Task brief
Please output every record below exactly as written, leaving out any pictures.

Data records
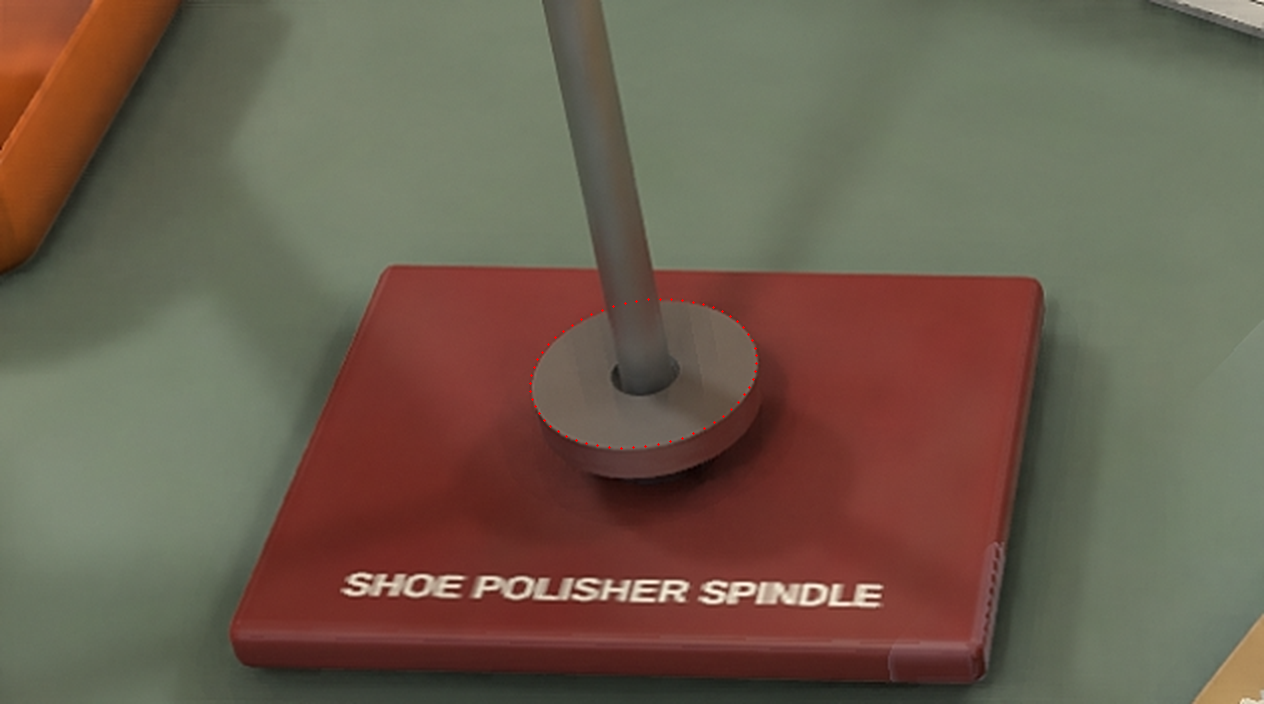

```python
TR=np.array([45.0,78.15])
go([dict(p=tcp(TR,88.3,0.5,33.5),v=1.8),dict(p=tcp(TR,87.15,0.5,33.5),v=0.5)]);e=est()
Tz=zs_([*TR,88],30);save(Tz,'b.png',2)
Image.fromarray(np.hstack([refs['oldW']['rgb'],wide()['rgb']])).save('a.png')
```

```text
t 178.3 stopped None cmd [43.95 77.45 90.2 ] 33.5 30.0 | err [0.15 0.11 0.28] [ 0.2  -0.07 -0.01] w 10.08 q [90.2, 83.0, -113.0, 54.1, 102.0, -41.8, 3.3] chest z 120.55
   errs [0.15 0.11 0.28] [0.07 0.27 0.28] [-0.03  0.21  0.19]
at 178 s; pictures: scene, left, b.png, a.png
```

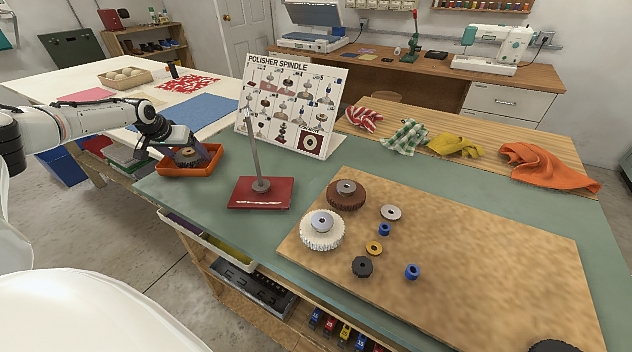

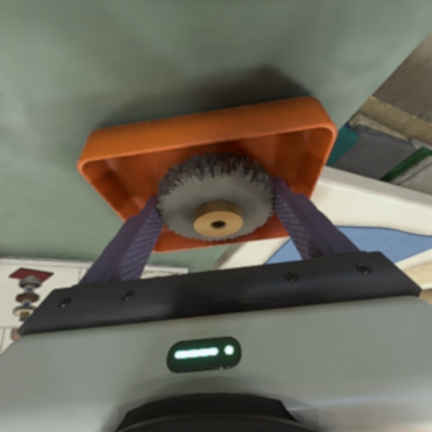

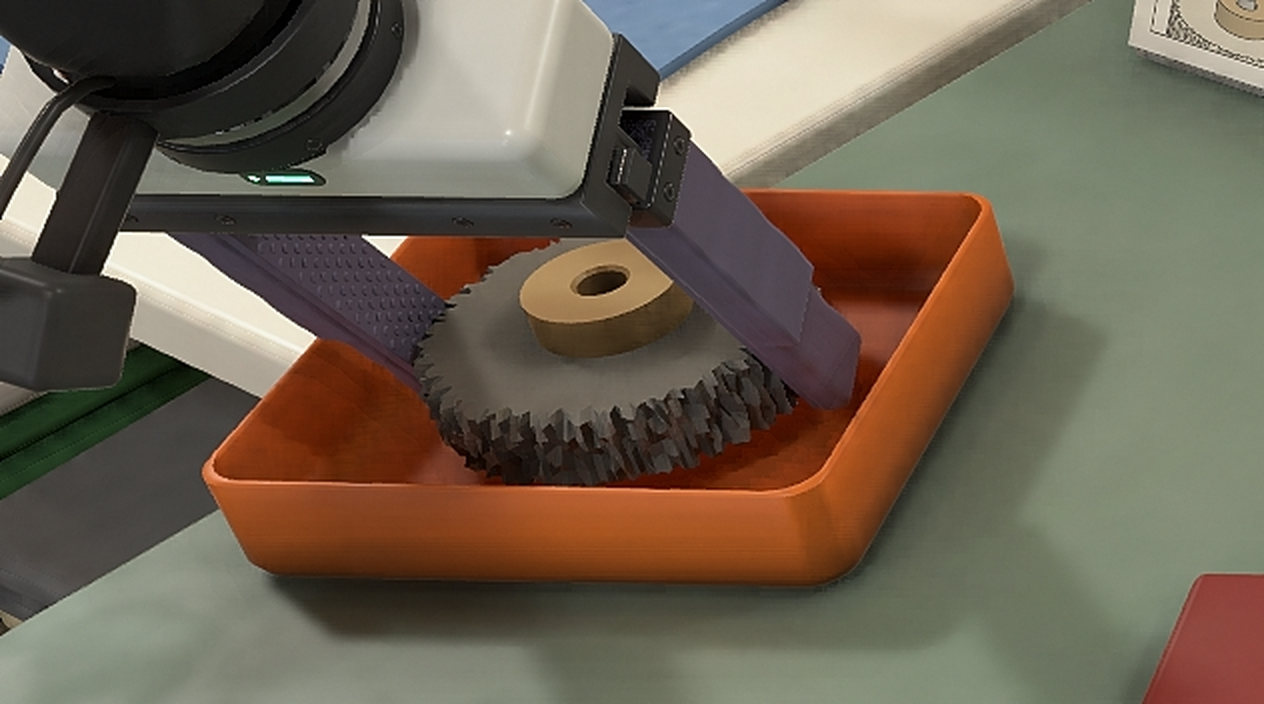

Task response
```python
TR=np.array([45.0,78.15])
go([dict(p=tcp(TR,88.3,0.5,33.5),v=1.8),dict(p=tcp(TR,87.15,0.5,33.5),v=0.5)]);e=est()
Tz=zs_([*TR,88],30);save(Tz,'b.png',2)
Image.fromarray(np.hstack([refs['oldW']['rgb'],wide()['rgb']])).save('a.png')
```

```text
t 178.3 stopped None cmd [43.95 77.45 90.2 ] 33.5 30.0 | err [0.15 0.11 0.28] [ 0.2  -0.07 -0.01] w 10.08 q [90.2, 83.0, -113.0, 54.1, 102.0, -41.8, 3.3] chest z 120.55
   errs [0.15 0.11 0.28] [0.07 0.27 0.28] [-0.03  0.21  0.19]
at 178 s; pictures: scene, left, b.png, a.png
```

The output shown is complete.